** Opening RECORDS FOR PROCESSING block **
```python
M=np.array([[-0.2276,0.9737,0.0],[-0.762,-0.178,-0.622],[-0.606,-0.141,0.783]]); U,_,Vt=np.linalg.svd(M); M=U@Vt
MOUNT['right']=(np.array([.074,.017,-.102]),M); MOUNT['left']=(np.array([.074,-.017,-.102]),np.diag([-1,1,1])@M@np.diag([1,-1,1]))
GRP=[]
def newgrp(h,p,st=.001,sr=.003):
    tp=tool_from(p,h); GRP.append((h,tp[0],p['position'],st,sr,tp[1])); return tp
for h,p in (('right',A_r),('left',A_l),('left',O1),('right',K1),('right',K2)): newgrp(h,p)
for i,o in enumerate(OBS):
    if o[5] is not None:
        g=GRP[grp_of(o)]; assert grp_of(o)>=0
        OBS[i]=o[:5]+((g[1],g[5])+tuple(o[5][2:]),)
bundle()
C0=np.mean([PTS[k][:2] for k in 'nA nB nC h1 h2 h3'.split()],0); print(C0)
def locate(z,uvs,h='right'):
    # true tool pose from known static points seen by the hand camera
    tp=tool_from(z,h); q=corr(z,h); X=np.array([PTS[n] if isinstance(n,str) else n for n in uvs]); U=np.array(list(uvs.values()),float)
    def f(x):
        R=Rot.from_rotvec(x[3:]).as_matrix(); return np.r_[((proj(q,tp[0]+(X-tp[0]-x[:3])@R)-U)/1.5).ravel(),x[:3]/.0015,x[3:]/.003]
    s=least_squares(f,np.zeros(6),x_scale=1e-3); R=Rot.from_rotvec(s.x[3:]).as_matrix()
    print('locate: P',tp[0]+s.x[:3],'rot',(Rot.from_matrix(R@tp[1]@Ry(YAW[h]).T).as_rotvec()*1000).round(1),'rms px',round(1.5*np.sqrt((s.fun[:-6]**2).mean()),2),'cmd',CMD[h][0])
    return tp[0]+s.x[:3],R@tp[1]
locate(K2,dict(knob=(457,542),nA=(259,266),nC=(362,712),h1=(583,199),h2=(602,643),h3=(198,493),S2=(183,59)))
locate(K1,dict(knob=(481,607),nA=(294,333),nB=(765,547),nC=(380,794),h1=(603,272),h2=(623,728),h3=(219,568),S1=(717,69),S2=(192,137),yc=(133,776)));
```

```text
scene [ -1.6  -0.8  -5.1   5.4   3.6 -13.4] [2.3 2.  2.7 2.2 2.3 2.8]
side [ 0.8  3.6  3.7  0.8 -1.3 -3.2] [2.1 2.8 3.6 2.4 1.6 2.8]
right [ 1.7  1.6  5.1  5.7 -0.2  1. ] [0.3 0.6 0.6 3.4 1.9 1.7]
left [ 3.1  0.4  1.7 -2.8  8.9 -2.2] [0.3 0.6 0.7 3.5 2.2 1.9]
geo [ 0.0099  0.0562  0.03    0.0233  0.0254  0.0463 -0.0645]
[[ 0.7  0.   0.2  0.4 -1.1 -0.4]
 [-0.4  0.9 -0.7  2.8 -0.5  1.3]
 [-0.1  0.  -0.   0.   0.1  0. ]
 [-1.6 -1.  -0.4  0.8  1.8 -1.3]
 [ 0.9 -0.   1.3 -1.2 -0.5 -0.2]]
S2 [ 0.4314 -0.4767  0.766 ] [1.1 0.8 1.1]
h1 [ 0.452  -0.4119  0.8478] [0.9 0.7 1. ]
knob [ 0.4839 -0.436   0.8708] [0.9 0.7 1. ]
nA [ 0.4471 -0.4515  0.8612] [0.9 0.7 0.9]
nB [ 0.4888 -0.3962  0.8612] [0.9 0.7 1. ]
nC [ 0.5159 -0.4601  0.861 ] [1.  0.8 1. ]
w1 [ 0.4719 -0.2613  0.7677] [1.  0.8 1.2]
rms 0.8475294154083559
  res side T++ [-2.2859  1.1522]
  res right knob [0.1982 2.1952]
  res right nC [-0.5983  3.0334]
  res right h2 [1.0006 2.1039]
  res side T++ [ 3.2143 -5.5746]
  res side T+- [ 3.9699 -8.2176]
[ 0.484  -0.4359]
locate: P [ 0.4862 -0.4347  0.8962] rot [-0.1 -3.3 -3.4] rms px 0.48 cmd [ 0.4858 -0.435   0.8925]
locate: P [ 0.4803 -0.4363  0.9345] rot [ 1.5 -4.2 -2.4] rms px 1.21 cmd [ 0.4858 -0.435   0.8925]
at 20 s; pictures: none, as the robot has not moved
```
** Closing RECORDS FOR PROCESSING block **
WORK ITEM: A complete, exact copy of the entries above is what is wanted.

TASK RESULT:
```python
M=np.array([[-0.2276,0.9737,0.0],[-0.762,-0.178,-0.622],[-0.606,-0.141,0.783]]); U,_,Vt=np.linalg.svd(M); M=U@Vt
MOUNT['right']=(np.array([.074,.017,-.102]),M); MOUNT['left']=(np.array([.074,-.017,-.102]),np.diag([-1,1,1])@M@np.diag([1,-1,1]))
GRP=[]
def newgrp(h,p,st=.001,sr=.003):
    tp=tool_from(p,h); GRP.append((h,tp[0],p['position'],st,sr,tp[1])); return tp
for h,p in (('right',A_r),('left',A_l),('left',O1),('right',K1),('right',K2)): newgrp(h,p)
for i,o in enumerate(OBS):
    if o[5] is not None:
        g=GRP[grp_of(o)]; assert grp_of(o)>=0
        OBS[i]=o[:5]+((g[1],g[5])+tuple(o[5][2:]),)
bundle()
C0=np.mean([PTS[k][:2] for k in 'nA nB nC h1 h2 h3'.split()],0); print(C0)
def locate(z,uvs,h='right'):
    # true tool pose from known static points seen by the hand camera
    tp=tool_from(z,h); q=corr(z,h); X=np.array([PTS[n] if isinstance(n,str) else n for n in uvs]); U=np.array(list(uvs.values()),float)
    def f(x):
        R=Rot.from_rotvec(x[3:]).as_matrix(); return np.r_[((proj(q,tp[0]+(X-tp[0]-x[:3])@R)-U)/1.5).ravel(),x[:3]/.0015,x[3:]/.003]
    s=least_squares(f,np.zeros(6),x_scale=1e-3); R=Rot.from_rotvec(s.x[3:]).as_matrix()
    print('locate: P',tp[0]+s.x[:3],'rot',(Rot.from_matrix(R@tp[1]@Ry(YAW[h]).T).as_rotvec()*1000).round(1),'rms px',round(1.5*np.sqrt((s.fun[:-6]**2).mean()),2),'cmd',CMD[h][0])
    return tp[0]+s.x[:3],R@tp[1]
locate(K2,dict(knob=(457,542),nA=(259,266),nC=(362,712),h1=(583,199),h2=(602,643),h3=(198,493),S2=(183,59)))
locate(K1,dict(knob=(481,607),nA=(294,333),nB=(765,547),nC=(380,794),h1=(603,272),h2=(623,728),h3=(219,568),S1=(717,69),S2=(192,137),yc=(133,776)));
```

```text
scene [ -1.6  -0.8  -5.1   5.4   3.6 -13.4] [2.3 2.  2.7 2.2 2.3 2.8]
side [ 0.8  3.6  3.7  0.8 -1.3 -3.2] [2.1 2.8 3.6 2.4 1.6 2.8]
right [ 1.7  1.6  5.1  5.7 -0.2  1. ] [0.3 0.6 0.6 3.4 1.9 1.7]
left [ 3.1  0.4  1.7 -2.8  8.9 -2.2] [0.3 0.6 0.7 3.5 2.2 1.9]
geo [ 0.0099  0.0562  0.03    0.0233  0.0254  0.0463 -0.0645]
[[ 0.7  0.   0.2  0.4 -1.1 -0.4]
 [-0.4  0.9 -0.7  2.8 -0.5  1.3]
 [-0.1  0.  -0.   0.   0.1  0. ]
 [-1.6 -1.  -0.4  0.8  1.8 -1.3]
 [ 0.9 -0.   1.3 -1.2 -0.5 -0.2]]
S2 [ 0.4314 -0.4767  0.766 ] [1.1 0.8 1.1]
h1 [ 0.452  -0.4119  0.8478] [0.9 0.7 1. ]
knob [ 0.4839 -0.436   0.8708] [0.9 0.7 1. ]
nA [ 0.4471 -0.4515  0.8612] [0.9 0.7 0.9]
nB [ 0.4888 -0.3962  0.8612] [0.9 0.7 1. ]
nC [ 0.5159 -0.4601  0.861 ] [1.  0.8 1. ]
w1 [ 0.4719 -0.2613  0.7677] [1.  0.8 1.2]
rms 0.8475294154083559
  res side T++ [-2.2859  1.1522]
  res right knob [0.1982 2.1952]
  res right nC [-0.5983  3.0334]
  res right h2 [1.0006 2.1039]
  res side T++ [ 3.2143 -5.5746]
  res side T+- [ 3.9699 -8.2176]
[ 0.484  -0.4359]
locate: P [ 0.4862 -0.4347  0.8962] rot [-0.1 -3.3 -3.4] rms px 0.48 cmd [ 0.4858 -0.435   0.8925]
locate: P [ 0.4803 -0.4363  0.9345] rot [ 1.5 -4.2 -2.4] rms px 1.21 cmd [ 0.4858 -0.435   0.8925]
at 20 s; pictures: none, as the robot has not moved
```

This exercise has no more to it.